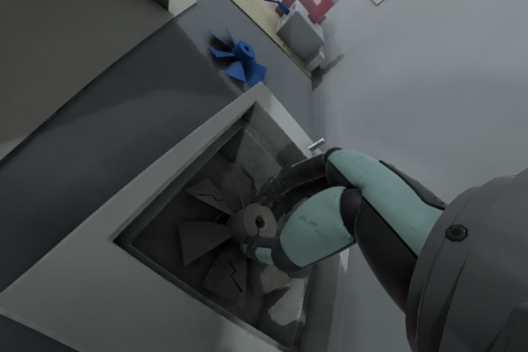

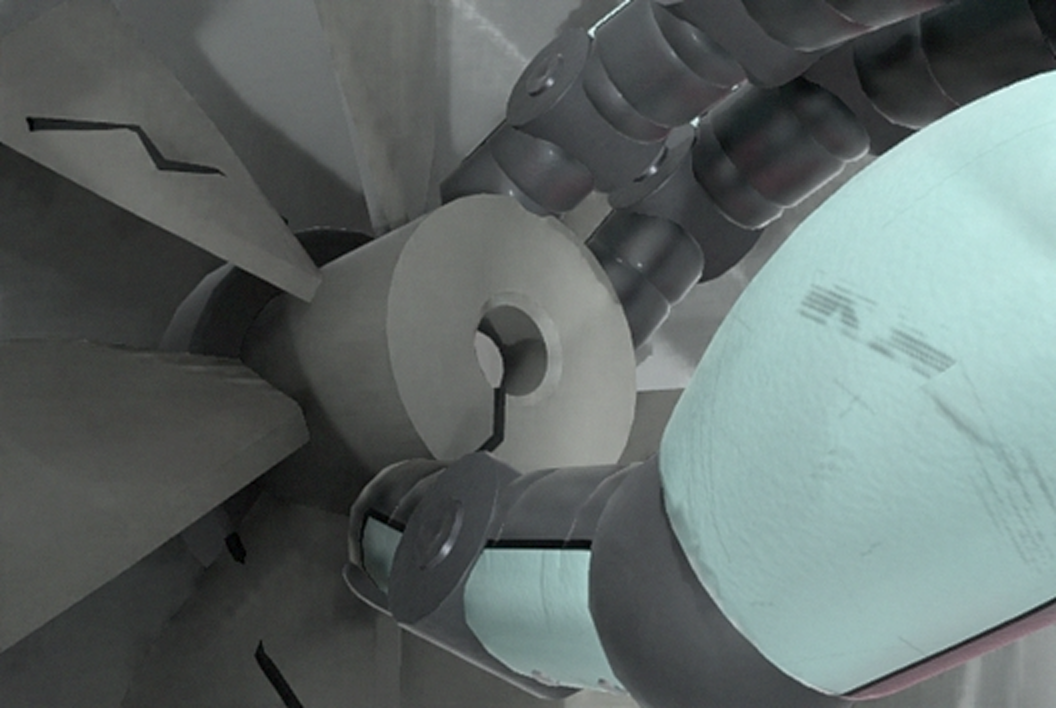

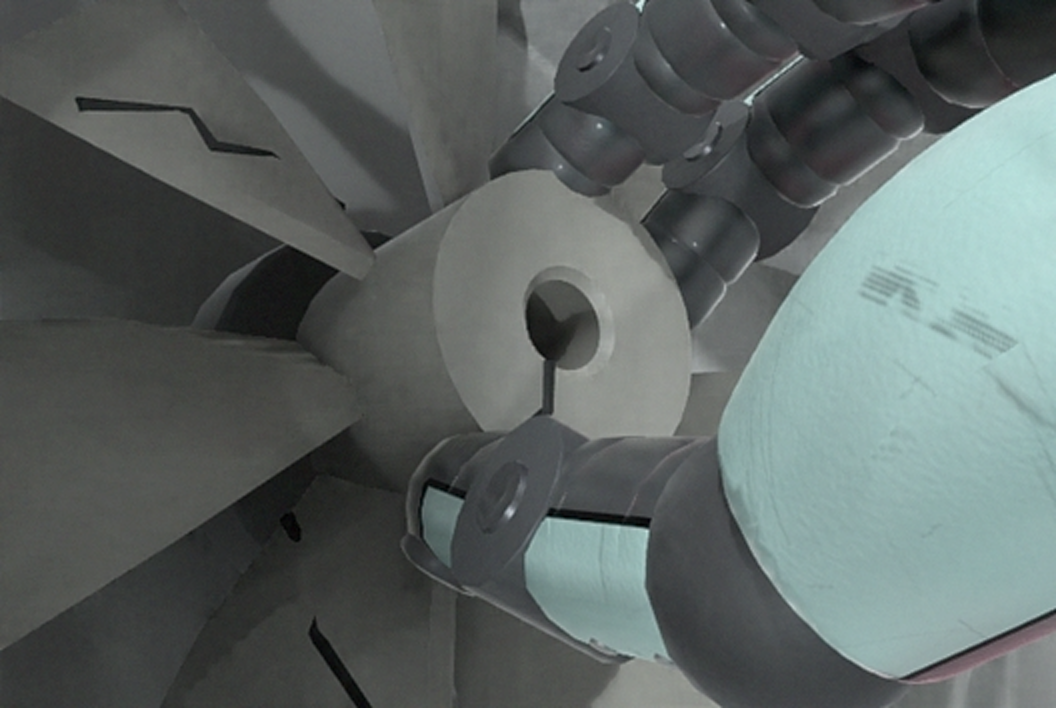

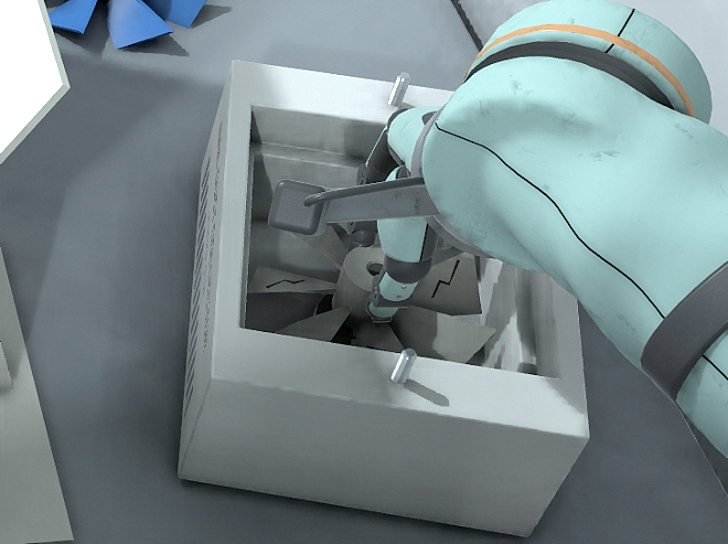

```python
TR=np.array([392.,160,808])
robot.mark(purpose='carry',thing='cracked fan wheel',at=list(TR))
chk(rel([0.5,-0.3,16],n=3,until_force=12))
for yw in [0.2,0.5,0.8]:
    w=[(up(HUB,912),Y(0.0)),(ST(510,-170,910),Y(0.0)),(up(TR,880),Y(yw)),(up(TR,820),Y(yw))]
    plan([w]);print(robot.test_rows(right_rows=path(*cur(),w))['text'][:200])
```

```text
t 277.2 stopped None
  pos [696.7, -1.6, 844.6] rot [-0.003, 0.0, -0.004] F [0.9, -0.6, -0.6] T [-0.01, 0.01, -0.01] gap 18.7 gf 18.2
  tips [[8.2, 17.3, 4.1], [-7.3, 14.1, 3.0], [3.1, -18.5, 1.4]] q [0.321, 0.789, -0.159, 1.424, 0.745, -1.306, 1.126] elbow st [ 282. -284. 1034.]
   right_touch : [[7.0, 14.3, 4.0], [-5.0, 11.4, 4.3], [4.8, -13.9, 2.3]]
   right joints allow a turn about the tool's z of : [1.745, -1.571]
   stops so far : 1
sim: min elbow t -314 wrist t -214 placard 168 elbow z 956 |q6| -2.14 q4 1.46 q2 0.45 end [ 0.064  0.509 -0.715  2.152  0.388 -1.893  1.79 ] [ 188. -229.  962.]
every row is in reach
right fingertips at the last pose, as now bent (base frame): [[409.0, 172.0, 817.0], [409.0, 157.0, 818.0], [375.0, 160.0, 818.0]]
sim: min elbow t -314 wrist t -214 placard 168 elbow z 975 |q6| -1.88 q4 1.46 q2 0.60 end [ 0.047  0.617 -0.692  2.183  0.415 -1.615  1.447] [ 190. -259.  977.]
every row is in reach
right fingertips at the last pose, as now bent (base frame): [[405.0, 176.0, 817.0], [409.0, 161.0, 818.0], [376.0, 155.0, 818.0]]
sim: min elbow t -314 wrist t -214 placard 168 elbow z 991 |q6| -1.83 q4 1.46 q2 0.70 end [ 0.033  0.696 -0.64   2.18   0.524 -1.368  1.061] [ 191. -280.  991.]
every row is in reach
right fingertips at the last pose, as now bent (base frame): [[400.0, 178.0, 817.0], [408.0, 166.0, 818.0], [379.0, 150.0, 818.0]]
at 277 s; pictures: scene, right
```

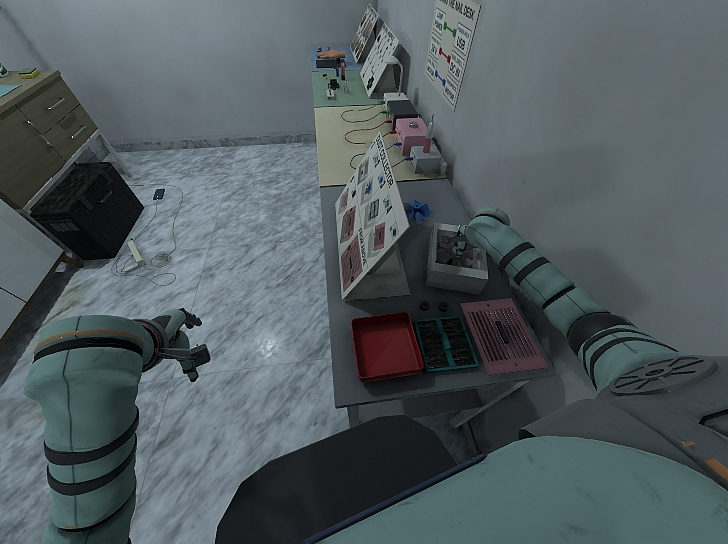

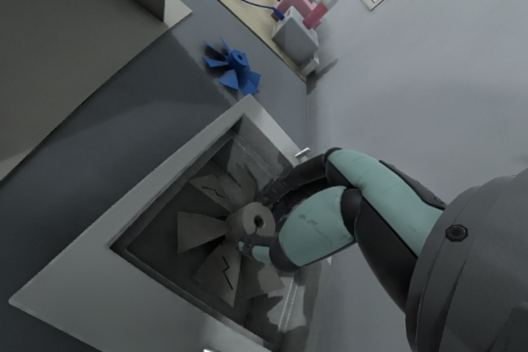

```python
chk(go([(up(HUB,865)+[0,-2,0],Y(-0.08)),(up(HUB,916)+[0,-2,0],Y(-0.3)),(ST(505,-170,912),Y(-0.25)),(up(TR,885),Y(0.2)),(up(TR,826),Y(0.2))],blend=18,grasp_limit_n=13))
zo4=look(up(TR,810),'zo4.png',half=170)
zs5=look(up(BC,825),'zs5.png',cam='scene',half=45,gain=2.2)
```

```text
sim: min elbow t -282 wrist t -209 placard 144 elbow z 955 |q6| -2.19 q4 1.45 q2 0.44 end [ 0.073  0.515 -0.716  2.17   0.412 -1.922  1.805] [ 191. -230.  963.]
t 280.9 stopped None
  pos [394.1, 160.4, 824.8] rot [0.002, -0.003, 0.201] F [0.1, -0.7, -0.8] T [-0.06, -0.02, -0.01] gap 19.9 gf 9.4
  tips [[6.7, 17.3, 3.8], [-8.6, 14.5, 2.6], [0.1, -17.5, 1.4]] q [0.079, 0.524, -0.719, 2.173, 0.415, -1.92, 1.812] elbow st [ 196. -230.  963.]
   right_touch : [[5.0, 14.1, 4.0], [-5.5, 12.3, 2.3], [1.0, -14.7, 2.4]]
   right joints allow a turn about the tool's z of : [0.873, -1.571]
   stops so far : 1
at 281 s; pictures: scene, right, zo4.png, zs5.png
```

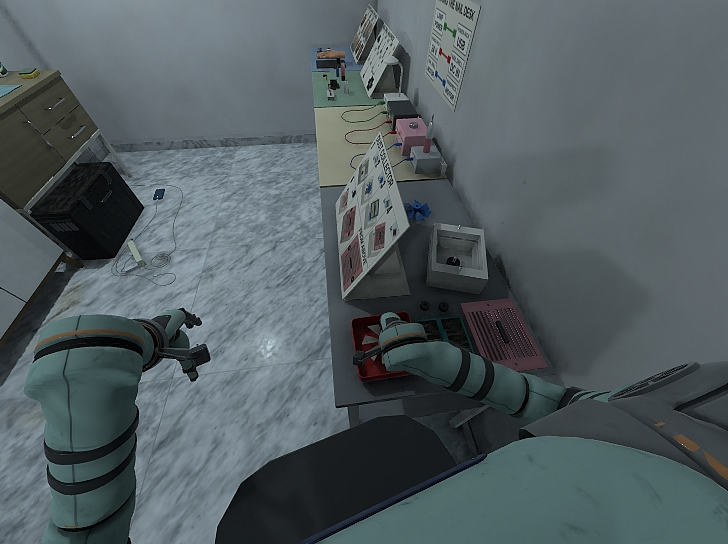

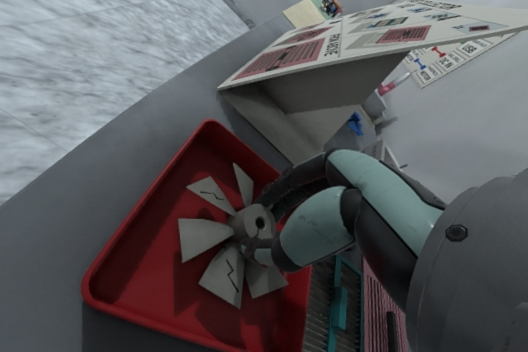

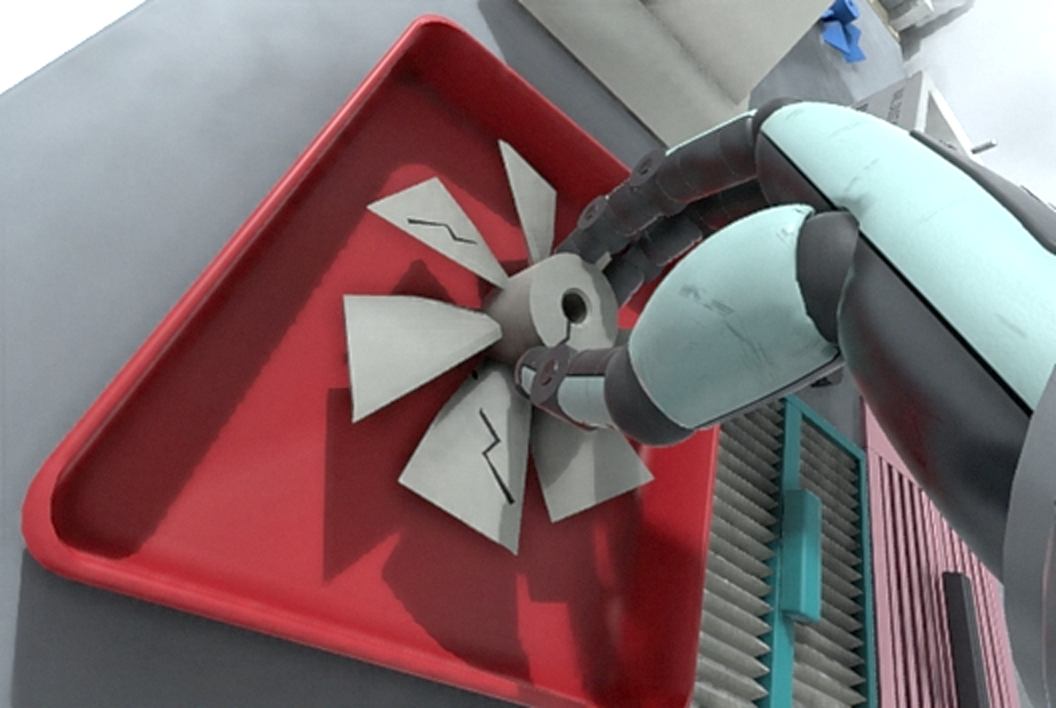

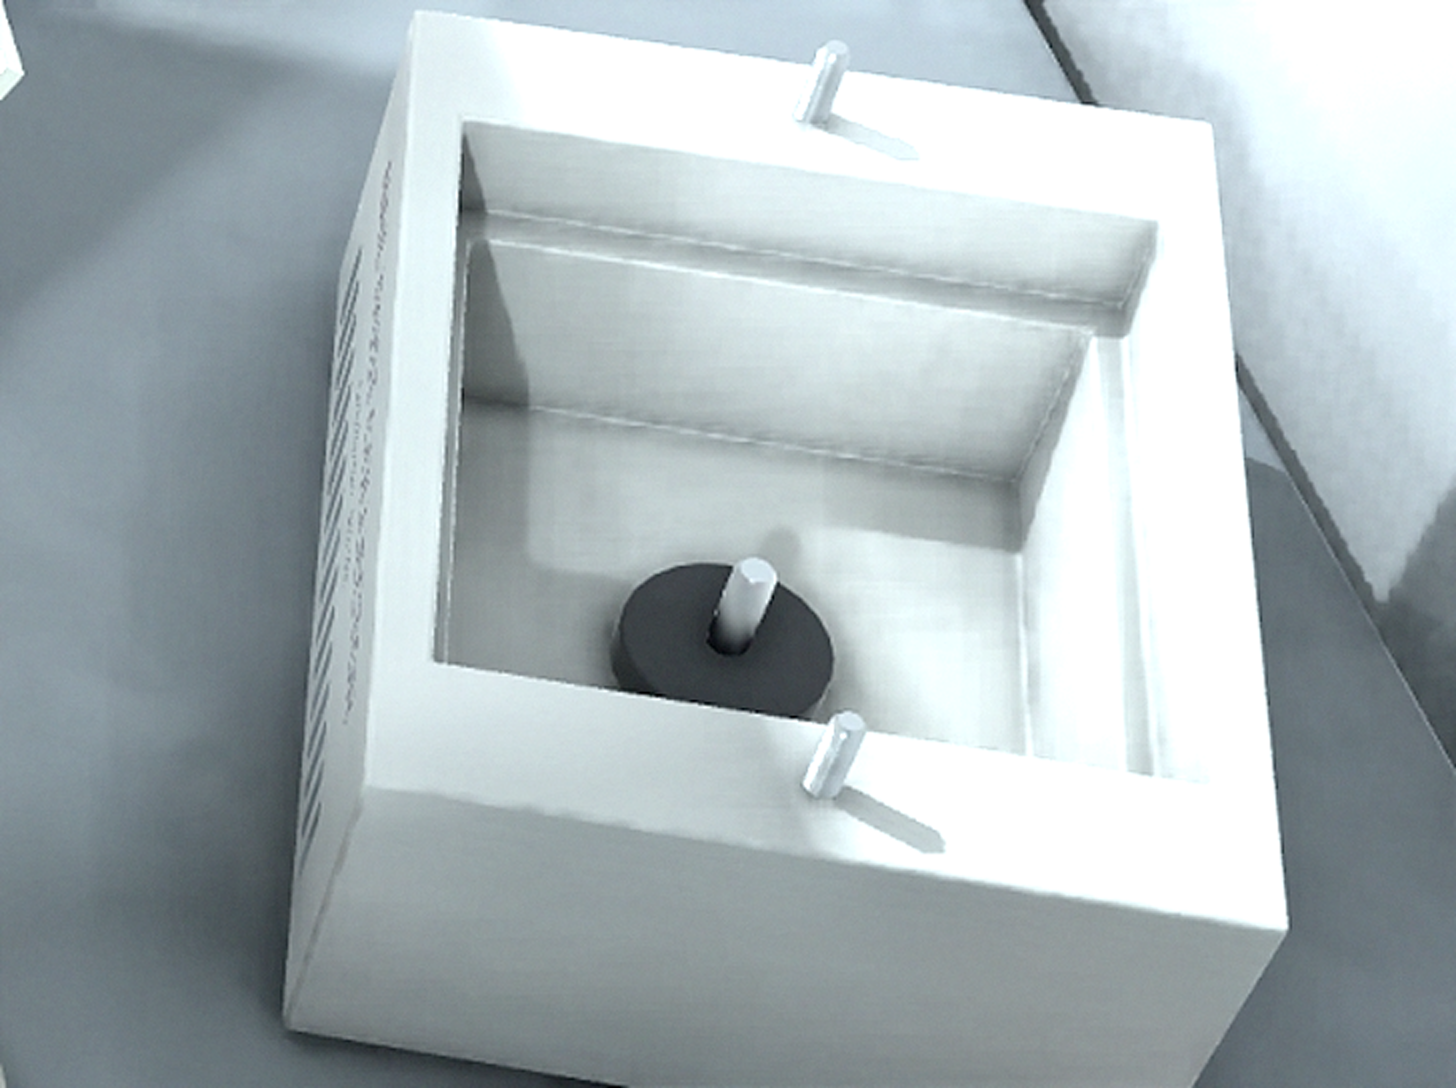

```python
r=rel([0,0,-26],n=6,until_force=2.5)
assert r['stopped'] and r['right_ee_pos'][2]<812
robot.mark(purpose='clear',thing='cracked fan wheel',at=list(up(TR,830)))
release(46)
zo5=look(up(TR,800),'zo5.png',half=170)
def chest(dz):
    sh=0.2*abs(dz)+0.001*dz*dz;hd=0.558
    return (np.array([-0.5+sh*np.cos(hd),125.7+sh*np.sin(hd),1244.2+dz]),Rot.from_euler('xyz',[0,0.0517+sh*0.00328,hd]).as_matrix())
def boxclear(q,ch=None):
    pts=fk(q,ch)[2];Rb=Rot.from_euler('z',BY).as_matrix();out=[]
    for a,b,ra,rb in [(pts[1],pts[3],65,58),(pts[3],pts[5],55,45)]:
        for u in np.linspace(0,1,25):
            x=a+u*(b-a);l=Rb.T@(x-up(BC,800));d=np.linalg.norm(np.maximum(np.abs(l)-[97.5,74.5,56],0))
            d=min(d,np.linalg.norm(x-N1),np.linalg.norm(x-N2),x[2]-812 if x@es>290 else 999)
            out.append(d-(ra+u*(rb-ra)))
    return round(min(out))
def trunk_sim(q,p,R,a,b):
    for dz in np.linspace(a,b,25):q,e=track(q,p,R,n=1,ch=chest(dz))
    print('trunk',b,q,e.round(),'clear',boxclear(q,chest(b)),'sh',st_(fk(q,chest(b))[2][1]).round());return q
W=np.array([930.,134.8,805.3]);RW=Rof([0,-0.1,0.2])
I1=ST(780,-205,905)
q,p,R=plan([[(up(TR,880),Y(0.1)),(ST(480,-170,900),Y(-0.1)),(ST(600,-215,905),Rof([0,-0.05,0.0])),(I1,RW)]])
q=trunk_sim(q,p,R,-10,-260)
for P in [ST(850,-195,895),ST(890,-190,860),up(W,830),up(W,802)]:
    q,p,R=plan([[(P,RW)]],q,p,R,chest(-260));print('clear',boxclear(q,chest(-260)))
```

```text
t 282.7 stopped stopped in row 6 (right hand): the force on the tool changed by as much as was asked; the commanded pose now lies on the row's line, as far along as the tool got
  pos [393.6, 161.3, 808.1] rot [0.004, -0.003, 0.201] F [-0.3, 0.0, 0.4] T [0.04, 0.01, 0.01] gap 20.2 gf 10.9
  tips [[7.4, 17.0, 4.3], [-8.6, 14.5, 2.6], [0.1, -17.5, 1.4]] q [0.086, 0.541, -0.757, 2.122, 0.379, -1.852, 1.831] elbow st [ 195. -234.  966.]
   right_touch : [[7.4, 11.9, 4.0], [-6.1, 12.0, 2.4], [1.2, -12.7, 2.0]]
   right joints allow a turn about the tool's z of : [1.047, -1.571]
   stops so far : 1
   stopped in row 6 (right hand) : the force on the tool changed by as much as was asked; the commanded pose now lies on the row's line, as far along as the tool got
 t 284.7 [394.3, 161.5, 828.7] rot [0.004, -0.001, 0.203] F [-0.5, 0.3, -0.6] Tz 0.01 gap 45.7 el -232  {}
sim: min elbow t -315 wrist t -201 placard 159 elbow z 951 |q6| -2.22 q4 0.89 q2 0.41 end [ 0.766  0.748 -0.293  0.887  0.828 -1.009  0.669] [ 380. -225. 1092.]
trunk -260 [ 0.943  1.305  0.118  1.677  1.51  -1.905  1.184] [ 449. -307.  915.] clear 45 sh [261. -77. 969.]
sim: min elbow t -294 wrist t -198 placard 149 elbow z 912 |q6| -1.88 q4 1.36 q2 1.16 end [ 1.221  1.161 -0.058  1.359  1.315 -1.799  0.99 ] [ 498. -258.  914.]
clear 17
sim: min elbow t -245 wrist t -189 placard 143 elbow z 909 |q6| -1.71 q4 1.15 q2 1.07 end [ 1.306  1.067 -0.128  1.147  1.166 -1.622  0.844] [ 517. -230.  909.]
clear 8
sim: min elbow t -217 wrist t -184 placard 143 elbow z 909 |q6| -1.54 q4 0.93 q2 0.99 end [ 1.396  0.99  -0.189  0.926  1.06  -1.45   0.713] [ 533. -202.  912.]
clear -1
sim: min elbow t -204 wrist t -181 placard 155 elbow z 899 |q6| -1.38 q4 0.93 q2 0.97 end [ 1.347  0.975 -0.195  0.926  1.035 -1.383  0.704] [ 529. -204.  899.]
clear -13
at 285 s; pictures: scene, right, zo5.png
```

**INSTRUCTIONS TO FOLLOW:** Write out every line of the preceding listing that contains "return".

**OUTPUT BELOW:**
    return (np.array([-0.5+sh*np.cos(hd),125.7+sh*np.sin(hd),1244.2+dz]),Rot.from_euler('xyz',[0,0.0517+sh*0.00328,hd]).as_matrix())
    return round(min(out))
    print('trunk',b,q,e.round(),'clear',boxclear(q,chest(b)),'sh',st_(fk(q,chest(b))[2][1]).round());return q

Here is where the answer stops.